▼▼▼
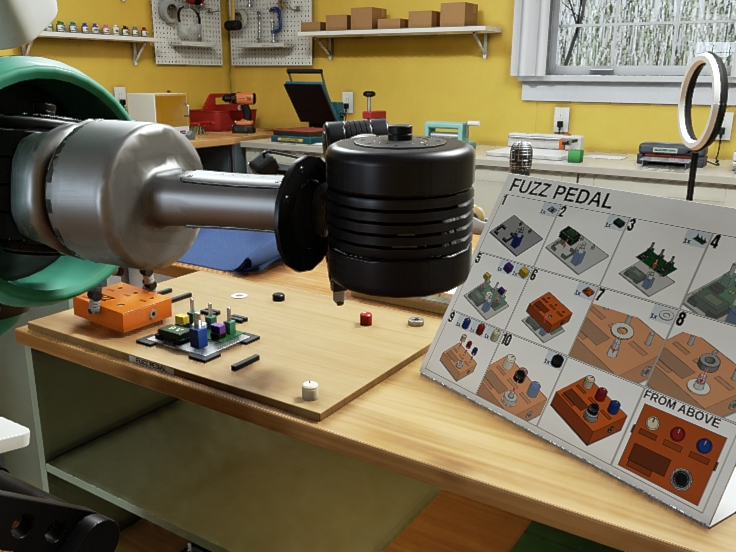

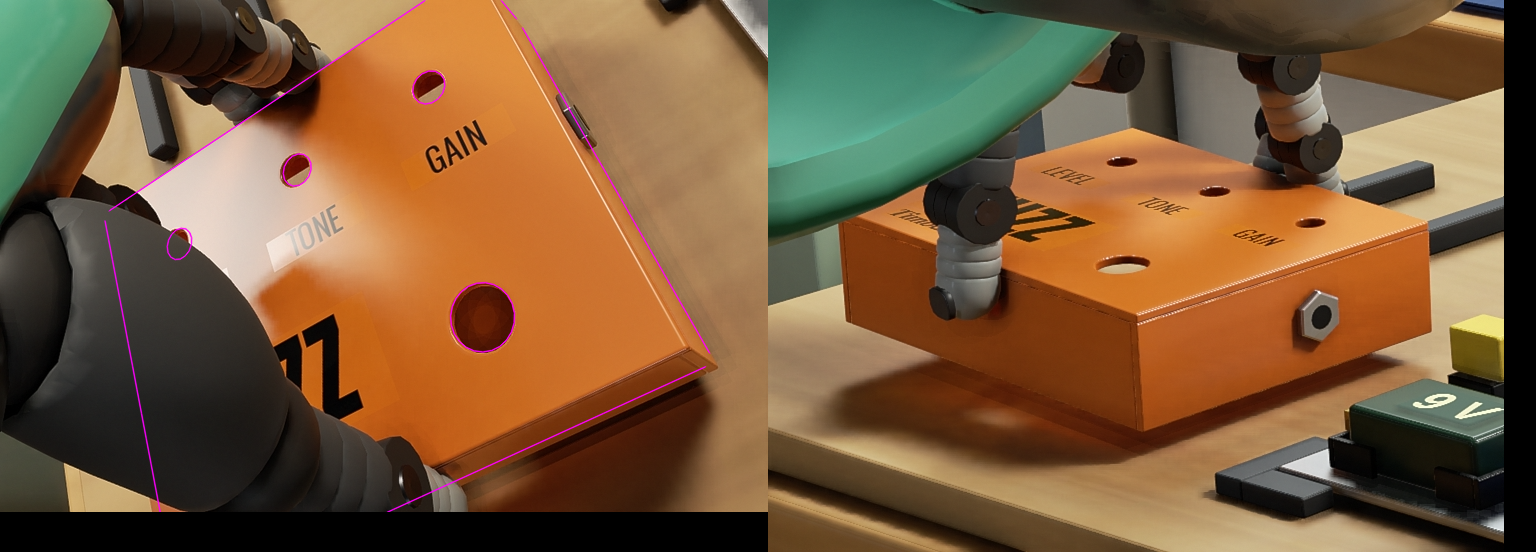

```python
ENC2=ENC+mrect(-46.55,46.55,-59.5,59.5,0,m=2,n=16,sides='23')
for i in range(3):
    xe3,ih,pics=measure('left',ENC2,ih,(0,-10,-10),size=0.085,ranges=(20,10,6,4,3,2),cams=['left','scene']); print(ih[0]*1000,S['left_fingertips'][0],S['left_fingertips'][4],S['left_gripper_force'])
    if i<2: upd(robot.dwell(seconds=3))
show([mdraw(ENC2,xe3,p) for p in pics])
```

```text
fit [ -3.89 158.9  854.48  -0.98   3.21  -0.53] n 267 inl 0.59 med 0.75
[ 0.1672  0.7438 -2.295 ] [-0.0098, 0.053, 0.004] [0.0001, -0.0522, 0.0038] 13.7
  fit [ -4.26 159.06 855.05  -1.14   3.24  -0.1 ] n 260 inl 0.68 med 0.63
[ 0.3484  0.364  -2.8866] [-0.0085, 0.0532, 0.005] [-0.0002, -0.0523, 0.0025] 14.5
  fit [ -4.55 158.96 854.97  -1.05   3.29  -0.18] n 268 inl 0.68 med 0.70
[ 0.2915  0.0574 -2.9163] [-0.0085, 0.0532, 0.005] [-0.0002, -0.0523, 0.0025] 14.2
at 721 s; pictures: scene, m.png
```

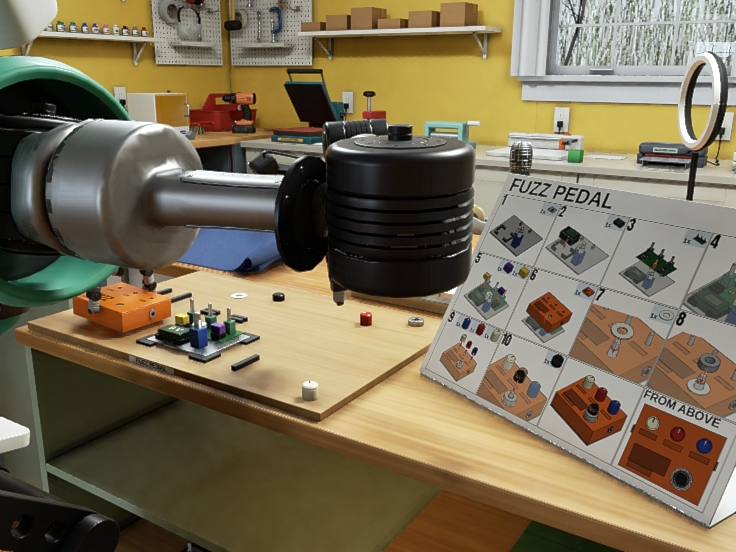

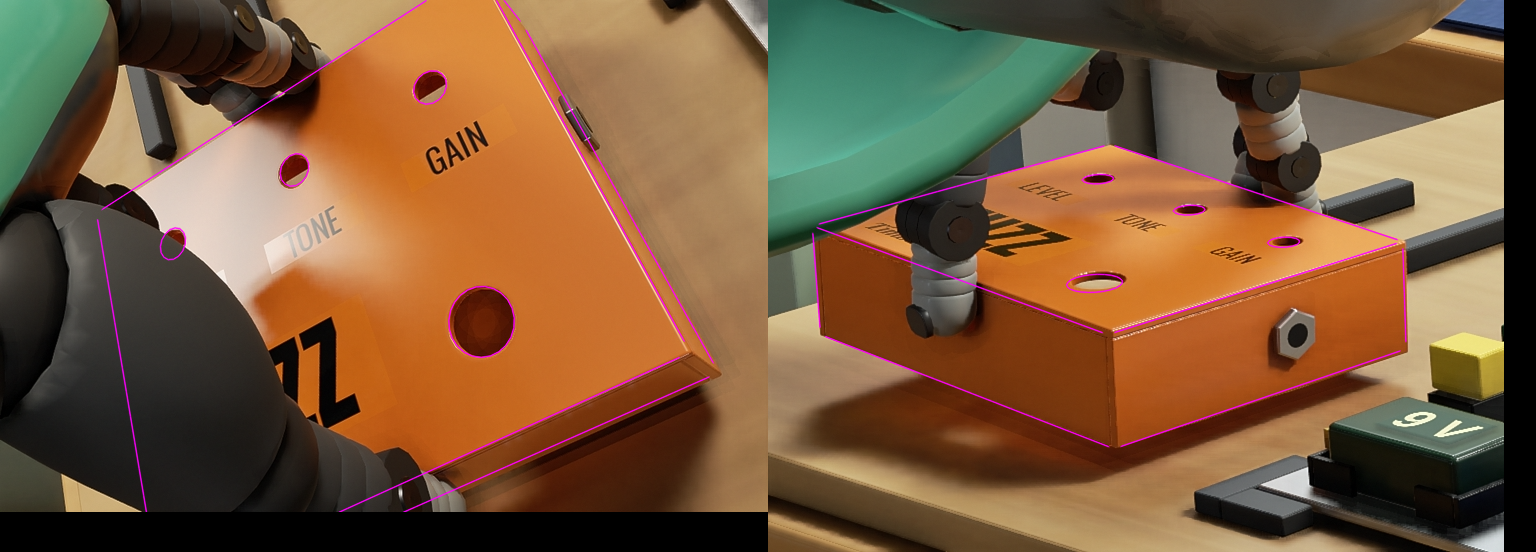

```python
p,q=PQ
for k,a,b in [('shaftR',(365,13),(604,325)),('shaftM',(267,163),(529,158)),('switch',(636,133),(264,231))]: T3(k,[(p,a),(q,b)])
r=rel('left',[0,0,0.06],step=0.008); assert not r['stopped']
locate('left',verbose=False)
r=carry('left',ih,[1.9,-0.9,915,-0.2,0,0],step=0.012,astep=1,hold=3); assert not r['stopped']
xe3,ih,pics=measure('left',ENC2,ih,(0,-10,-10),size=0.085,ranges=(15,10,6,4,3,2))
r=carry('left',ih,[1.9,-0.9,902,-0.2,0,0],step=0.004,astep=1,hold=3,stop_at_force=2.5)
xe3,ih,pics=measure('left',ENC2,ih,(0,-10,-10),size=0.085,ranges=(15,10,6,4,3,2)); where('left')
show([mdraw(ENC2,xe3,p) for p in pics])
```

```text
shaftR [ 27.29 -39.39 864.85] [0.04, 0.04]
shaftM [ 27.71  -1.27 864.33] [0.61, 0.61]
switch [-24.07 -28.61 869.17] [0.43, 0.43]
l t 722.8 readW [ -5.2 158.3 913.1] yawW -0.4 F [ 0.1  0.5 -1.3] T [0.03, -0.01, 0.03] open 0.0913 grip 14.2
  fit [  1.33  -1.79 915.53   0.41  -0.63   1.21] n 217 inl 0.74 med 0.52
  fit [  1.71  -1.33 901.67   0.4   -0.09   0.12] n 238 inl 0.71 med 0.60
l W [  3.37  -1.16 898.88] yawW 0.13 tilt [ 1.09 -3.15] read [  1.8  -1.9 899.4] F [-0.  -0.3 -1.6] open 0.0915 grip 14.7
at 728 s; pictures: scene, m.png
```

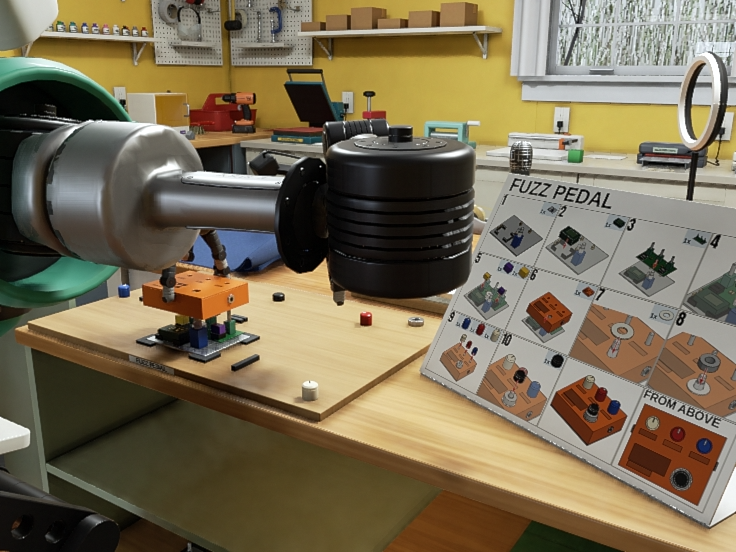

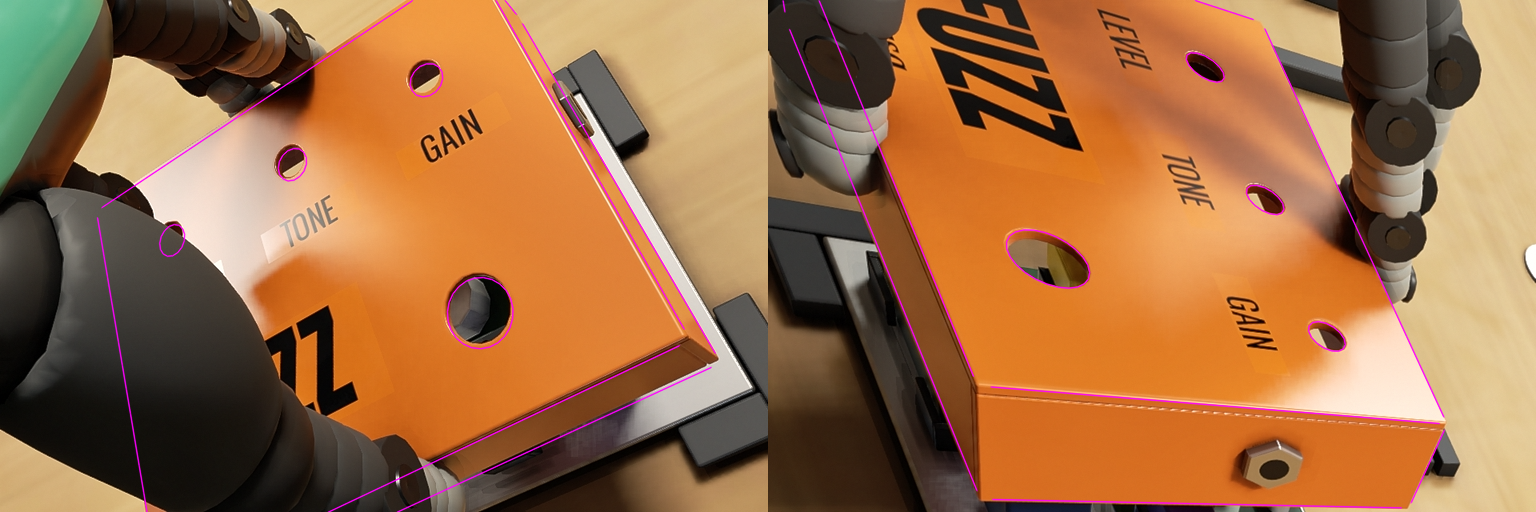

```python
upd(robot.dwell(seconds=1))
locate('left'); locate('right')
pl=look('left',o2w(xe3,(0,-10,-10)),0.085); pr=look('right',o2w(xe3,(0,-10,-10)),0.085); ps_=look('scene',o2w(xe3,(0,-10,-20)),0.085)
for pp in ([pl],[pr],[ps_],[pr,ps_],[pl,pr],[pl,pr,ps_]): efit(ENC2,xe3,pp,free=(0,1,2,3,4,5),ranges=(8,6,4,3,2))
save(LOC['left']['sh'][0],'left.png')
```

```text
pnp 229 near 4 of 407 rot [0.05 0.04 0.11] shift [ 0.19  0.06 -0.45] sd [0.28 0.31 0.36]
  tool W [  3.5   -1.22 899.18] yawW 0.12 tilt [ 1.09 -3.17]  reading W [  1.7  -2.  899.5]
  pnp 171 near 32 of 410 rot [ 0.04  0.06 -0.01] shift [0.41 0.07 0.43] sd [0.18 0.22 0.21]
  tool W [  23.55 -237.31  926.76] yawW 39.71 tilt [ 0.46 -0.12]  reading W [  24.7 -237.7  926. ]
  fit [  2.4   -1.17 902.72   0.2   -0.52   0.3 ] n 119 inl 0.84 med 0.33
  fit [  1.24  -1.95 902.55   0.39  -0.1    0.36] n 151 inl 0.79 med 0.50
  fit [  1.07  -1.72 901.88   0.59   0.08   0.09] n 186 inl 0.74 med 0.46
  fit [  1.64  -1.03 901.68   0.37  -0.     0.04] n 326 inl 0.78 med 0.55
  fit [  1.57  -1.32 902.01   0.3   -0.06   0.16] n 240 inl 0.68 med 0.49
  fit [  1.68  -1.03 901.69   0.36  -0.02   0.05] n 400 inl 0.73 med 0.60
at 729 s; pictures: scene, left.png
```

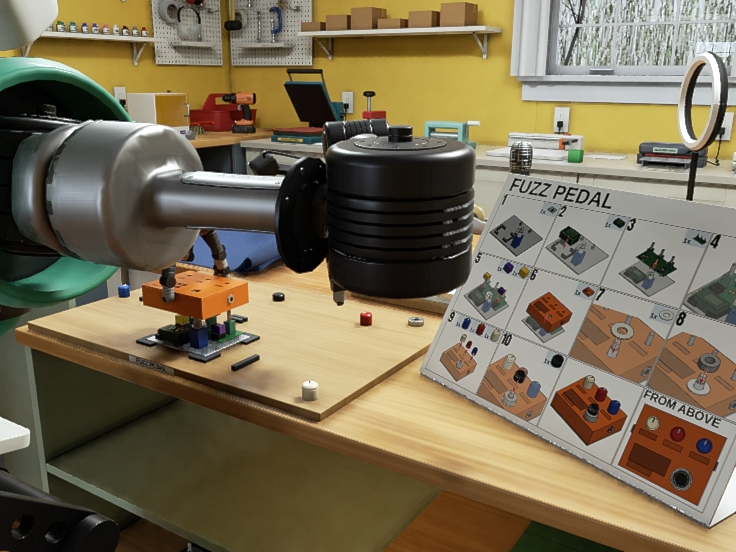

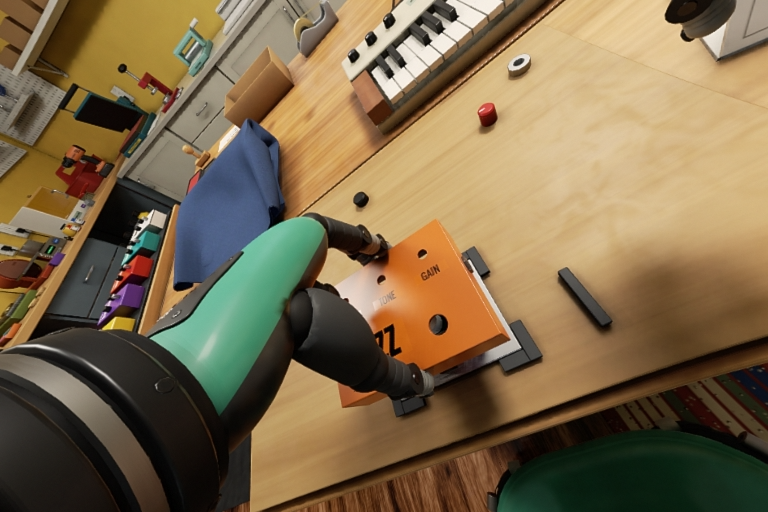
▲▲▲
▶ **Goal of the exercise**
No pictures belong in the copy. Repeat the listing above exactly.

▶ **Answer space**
```python
ENC2=ENC+mrect(-46.55,46.55,-59.5,59.5,0,m=2,n=16,sides='23')
for i in range(3):
    xe3,ih,pics=measure('left',ENC2,ih,(0,-10,-10),size=0.085,ranges=(20,10,6,4,3,2),cams=['left','scene']); print(ih[0]*1000,S['left_fingertips'][0],S['left_fingertips'][4],S['left_gripper_force'])
    if i<2: upd(robot.dwell(seconds=3))
show([mdraw(ENC2,xe3,p) for p in pics])
```

```text
fit [ -3.89 158.9  854.48  -0.98   3.21  -0.53] n 267 inl 0.59 med 0.75
[ 0.1672  0.7438 -2.295 ] [-0.0098, 0.053, 0.004] [0.0001, -0.0522, 0.0038] 13.7
  fit [ -4.26 159.06 855.05  -1.14   3.24  -0.1 ] n 260 inl 0.68 med 0.63
[ 0.3484  0.364  -2.8866] [-0.0085, 0.0532, 0.005] [-0.0002, -0.0523, 0.0025] 14.5
  fit [ -4.55 158.96 854.97  -1.05   3.29  -0.18] n 268 inl 0.68 med 0.70
[ 0.2915  0.0574 -2.9163] [-0.0085, 0.0532, 0.005] [-0.0002, -0.0523, 0.0025] 14.2
at 721 s; pictures: scene, m.png
```



```python
p,q=PQ
for k,a,b in [('shaftR',(365,13),(604,325)),('shaftM',(267,163),(529,158)),('switch',(636,133),(264,231))]: T3(k,[(p,a),(q,b)])
r=rel('left',[0,0,0.06],step=0.008); assert not r['stopped']
locate('left',verbose=False)
r=carry('left',ih,[1.9,-0.9,915,-0.2,0,0],step=0.012,astep=1,hold=3); assert not r['stopped']
xe3,ih,pics=measure('left',ENC2,ih,(0,-10,-10),size=0.085,ranges=(15,10,6,4,3,2))
r=carry('left',ih,[1.9,-0.9,902,-0.2,0,0],step=0.004,astep=1,hold=3,stop_at_force=2.5)
xe3,ih,pics=measure('left',ENC2,ih,(0,-10,-10),size=0.085,ranges=(15,10,6,4,3,2)); where('left')
show([mdraw(ENC2,xe3,p) for p in pics])
```

```text
shaftR [ 27.29 -39.39 864.85] [0.04, 0.04]
shaftM [ 27.71  -1.27 864.33] [0.61, 0.61]
switch [-24.07 -28.61 869.17] [0.43, 0.43]
l t 722.8 readW [ -5.2 158.3 913.1] yawW -0.4 F [ 0.1  0.5 -1.3] T [0.03, -0.01, 0.03] open 0.0913 grip 14.2
  fit [  1.33  -1.79 915.53   0.41  -0.63   1.21] n 217 inl 0.74 med 0.52
  fit [  1.71  -1.33 901.67   0.4   -0.09   0.12] n 238 inl 0.71 med 0.60
l W [  3.37  -1.16 898.88] yawW 0.13 tilt [ 1.09 -3.15] read [  1.8  -1.9 899.4] F [-0.  -0.3 -1.6] open 0.0915 grip 14.7
at 728 s; pictures: scene, m.png
```



```python
upd(robot.dwell(seconds=1))
locate('left'); locate('right')
pl=look('left',o2w(xe3,(0,-10,-10)),0.085); pr=look('right',o2w(xe3,(0,-10,-10)),0.085); ps_=look('scene',o2w(xe3,(0,-10,-20)),0.085)
for pp in ([pl],[pr],[ps_],[pr,ps_],[pl,pr],[pl,pr,ps_]): efit(ENC2,xe3,pp,free=(0,1,2,3,4,5),ranges=(8,6,4,3,2))
save(LOC['left']['sh'][0],'left.png')
```

```text
pnp 229 near 4 of 407 rot [0.05 0.04 0.11] shift [ 0.19  0.06 -0.45] sd [0.28 0.31 0.36]
  tool W [  3.5   -1.22 899.18] yawW 0.12 tilt [ 1.09 -3.17]  reading W [  1.7  -2.  899.5]
  pnp 171 near 32 of 410 rot [ 0.04  0.06 -0.01] shift [0.41 0.07 0.43] sd [0.18 0.22 0.21]
  tool W [  23.55 -237.31  926.76] yawW 39.71 tilt [ 0.46 -0.12]  reading W [  24.7 -237.7  926. ]
  fit [  2.4   -1.17 902.72   0.2   -0.52   0.3 ] n 119 inl 0.84 med 0.33
  fit [  1.24  -1.95 902.55   0.39  -0.1    0.36] n 151 inl 0.79 med 0.50
  fit [  1.07  -1.72 901.88   0.59   0.08   0.09] n 186 inl 0.74 med 0.46
  fit [  1.64  -1.03 901.68   0.37  -0.     0.04] n 326 inl 0.78 med 0.55
  fit [  1.57  -1.32 902.01   0.3   -0.06   0.16] n 240 inl 0.68 med 0.49
  fit [  1.68  -1.03 901.69   0.36  -0.02   0.05] n 400 inl 0.73 med 0.60
at 729 s; pictures: scene, left.png
```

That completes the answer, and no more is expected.